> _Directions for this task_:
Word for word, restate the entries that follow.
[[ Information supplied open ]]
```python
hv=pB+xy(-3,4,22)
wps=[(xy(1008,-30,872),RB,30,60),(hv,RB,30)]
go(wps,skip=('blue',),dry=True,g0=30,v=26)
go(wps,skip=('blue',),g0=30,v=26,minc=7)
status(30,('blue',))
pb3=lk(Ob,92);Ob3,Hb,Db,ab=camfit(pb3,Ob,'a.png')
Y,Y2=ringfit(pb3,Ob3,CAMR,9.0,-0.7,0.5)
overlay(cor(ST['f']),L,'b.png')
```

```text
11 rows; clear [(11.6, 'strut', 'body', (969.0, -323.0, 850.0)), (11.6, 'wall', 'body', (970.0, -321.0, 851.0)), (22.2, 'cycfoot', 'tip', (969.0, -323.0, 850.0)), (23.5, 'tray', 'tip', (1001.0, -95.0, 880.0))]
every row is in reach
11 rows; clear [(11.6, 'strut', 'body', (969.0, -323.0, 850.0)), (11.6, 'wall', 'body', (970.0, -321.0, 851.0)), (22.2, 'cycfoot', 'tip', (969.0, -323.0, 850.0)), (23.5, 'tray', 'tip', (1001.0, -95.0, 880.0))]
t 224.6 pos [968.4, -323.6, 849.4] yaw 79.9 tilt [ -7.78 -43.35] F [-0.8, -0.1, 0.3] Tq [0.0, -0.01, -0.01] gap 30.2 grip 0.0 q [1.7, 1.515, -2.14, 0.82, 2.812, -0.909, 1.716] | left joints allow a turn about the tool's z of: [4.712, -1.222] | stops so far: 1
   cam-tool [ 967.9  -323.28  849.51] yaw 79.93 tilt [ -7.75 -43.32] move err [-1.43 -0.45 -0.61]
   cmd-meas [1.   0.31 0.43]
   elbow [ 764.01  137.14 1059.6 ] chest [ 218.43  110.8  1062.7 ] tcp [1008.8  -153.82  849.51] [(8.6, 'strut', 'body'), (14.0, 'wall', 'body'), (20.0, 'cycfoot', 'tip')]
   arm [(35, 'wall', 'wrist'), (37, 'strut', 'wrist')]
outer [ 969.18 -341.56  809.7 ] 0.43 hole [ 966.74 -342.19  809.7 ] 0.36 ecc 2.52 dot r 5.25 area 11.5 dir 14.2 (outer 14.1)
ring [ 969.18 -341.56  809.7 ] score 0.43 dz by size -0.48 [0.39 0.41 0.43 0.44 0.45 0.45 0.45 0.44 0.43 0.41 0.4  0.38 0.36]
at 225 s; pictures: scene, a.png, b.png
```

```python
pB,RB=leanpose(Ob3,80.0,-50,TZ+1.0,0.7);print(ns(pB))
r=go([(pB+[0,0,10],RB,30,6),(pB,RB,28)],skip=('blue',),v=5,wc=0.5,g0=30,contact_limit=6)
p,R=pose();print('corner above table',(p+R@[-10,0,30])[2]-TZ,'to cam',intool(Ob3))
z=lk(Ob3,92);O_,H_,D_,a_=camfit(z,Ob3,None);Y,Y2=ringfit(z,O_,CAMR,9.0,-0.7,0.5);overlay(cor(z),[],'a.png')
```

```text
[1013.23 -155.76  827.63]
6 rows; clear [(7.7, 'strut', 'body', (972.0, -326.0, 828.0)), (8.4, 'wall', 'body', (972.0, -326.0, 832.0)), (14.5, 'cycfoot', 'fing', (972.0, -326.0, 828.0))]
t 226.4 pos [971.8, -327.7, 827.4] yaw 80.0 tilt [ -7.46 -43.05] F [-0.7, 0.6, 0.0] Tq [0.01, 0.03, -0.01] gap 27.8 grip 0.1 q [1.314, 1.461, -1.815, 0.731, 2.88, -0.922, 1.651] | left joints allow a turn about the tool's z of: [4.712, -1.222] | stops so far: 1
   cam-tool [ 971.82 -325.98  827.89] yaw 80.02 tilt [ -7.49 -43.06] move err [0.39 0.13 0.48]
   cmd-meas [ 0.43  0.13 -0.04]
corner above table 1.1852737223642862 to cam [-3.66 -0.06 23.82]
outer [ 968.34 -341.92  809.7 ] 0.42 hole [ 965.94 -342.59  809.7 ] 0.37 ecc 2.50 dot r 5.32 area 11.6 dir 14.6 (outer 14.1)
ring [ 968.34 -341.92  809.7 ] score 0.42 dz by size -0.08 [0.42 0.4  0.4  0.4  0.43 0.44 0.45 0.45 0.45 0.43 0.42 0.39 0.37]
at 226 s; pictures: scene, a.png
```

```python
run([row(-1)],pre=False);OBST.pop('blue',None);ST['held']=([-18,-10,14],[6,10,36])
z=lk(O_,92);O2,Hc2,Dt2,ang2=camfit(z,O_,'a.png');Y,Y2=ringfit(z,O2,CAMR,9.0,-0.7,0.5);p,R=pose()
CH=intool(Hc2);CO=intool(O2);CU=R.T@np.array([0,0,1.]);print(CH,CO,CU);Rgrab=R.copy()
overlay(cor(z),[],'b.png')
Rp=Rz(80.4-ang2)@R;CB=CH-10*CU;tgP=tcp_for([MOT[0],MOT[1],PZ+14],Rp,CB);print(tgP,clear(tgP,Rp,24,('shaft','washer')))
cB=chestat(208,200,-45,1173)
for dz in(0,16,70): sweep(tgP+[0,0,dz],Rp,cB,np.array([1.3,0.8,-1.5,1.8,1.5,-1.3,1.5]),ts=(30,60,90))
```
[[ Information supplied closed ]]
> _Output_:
```python
hv=pB+xy(-3,4,22)
wps=[(xy(1008,-30,872),RB,30,60),(hv,RB,30)]
go(wps,skip=('blue',),dry=True,g0=30,v=26)
go(wps,skip=('blue',),g0=30,v=26,minc=7)
status(30,('blue',))
pb3=lk(Ob,92);Ob3,Hb,Db,ab=camfit(pb3,Ob,'a.png')
Y,Y2=ringfit(pb3,Ob3,CAMR,9.0,-0.7,0.5)
overlay(cor(ST['f']),L,'b.png')
```

```text
11 rows; clear [(11.6, 'strut', 'body', (969.0, -323.0, 850.0)), (11.6, 'wall', 'body', (970.0, -321.0, 851.0)), (22.2, 'cycfoot', 'tip', (969.0, -323.0, 850.0)), (23.5, 'tray', 'tip', (1001.0, -95.0, 880.0))]
every row is in reach
11 rows; clear [(11.6, 'strut', 'body', (969.0, -323.0, 850.0)), (11.6, 'wall', 'body', (970.0, -321.0, 851.0)), (22.2, 'cycfoot', 'tip', (969.0, -323.0, 850.0)), (23.5, 'tray', 'tip', (1001.0, -95.0, 880.0))]
t 224.6 pos [968.4, -323.6, 849.4] yaw 79.9 tilt [ -7.78 -43.35] F [-0.8, -0.1, 0.3] Tq [0.0, -0.01, -0.01] gap 30.2 grip 0.0 q [1.7, 1.515, -2.14, 0.82, 2.812, -0.909, 1.716] | left joints allow a turn about the tool's z of: [4.712, -1.222] | stops so far: 1
   cam-tool [ 967.9  -323.28  849.51] yaw 79.93 tilt [ -7.75 -43.32] move err [-1.43 -0.45 -0.61]
   cmd-meas [1.   0.31 0.43]
   elbow [ 764.01  137.14 1059.6 ] chest [ 218.43  110.8  1062.7 ] tcp [1008.8  -153.82  849.51] [(8.6, 'strut', 'body'), (14.0, 'wall', 'body'), (20.0, 'cycfoot', 'tip')]
   arm [(35, 'wall', 'wrist'), (37, 'strut', 'wrist')]
outer [ 969.18 -341.56  809.7 ] 0.43 hole [ 966.74 -342.19  809.7 ] 0.36 ecc 2.52 dot r 5.25 area 11.5 dir 14.2 (outer 14.1)
ring [ 969.18 -341.56  809.7 ] score 0.43 dz by size -0.48 [0.39 0.41 0.43 0.44 0.45 0.45 0.45 0.44 0.43 0.41 0.4  0.38 0.36]
at 225 s; pictures: scene, a.png, b.png
```

```python
pB,RB=leanpose(Ob3,80.0,-50,TZ+1.0,0.7);print(ns(pB))
r=go([(pB+[0,0,10],RB,30,6),(pB,RB,28)],skip=('blue',),v=5,wc=0.5,g0=30,contact_limit=6)
p,R=pose();print('corner above table',(p+R@[-10,0,30])[2]-TZ,'to cam',intool(Ob3))
z=lk(Ob3,92);O_,H_,D_,a_=camfit(z,Ob3,None);Y,Y2=ringfit(z,O_,CAMR,9.0,-0.7,0.5);overlay(cor(z),[],'a.png')
```

```text
[1013.23 -155.76  827.63]
6 rows; clear [(7.7, 'strut', 'body', (972.0, -326.0, 828.0)), (8.4, 'wall', 'body', (972.0, -326.0, 832.0)), (14.5, 'cycfoot', 'fing', (972.0, -326.0, 828.0))]
t 226.4 pos [971.8, -327.7, 827.4] yaw 80.0 tilt [ -7.46 -43.05] F [-0.7, 0.6, 0.0] Tq [0.01, 0.03, -0.01] gap 27.8 grip 0.1 q [1.314, 1.461, -1.815, 0.731, 2.88, -0.922, 1.651] | left joints allow a turn about the tool's z of: [4.712, -1.222] | stops so far: 1
   cam-tool [ 971.82 -325.98  827.89] yaw 80.02 tilt [ -7.49 -43.06] move err [0.39 0.13 0.48]
   cmd-meas [ 0.43  0.13 -0.04]
corner above table 1.1852737223642862 to cam [-3.66 -0.06 23.82]
outer [ 968.34 -341.92  809.7 ] 0.42 hole [ 965.94 -342.59  809.7 ] 0.37 ecc 2.50 dot r 5.32 area 11.6 dir 14.6 (outer 14.1)
ring [ 968.34 -341.92  809.7 ] score 0.42 dz by size -0.08 [0.42 0.4  0.4  0.4  0.43 0.44 0.45 0.45 0.45 0.43 0.42 0.39 0.37]
at 226 s; pictures: scene, a.png
```

```python
run([row(-1)],pre=False);OBST.pop('blue',None);ST['held']=([-18,-10,14],[6,10,36])
z=lk(O_,92);O2,Hc2,Dt2,ang2=camfit(z,O_,'a.png');Y,Y2=ringfit(z,O2,CAMR,9.0,-0.7,0.5);p,R=pose()
CH=intool(Hc2);CO=intool(O2);CU=R.T@np.array([0,0,1.]);print(CH,CO,CU);Rgrab=R.copy()
overlay(cor(z),[],'b.png')
Rp=Rz(80.4-ang2)@R;CB=CH-10*CU;tgP=tcp_for([MOT[0],MOT[1],PZ+14],Rp,CB);print(tgP,clear(tgP,Rp,24,('shaft','washer')))
cB=chestat(208,200,-45,1173)
for dz in(0,16,70): sweep(tgP+[0,0,dz],Rp,cB,np.array([1.3,0.8,-1.5,1.8,1.5,-1.3,1.5]),ts=(30,60,90))
```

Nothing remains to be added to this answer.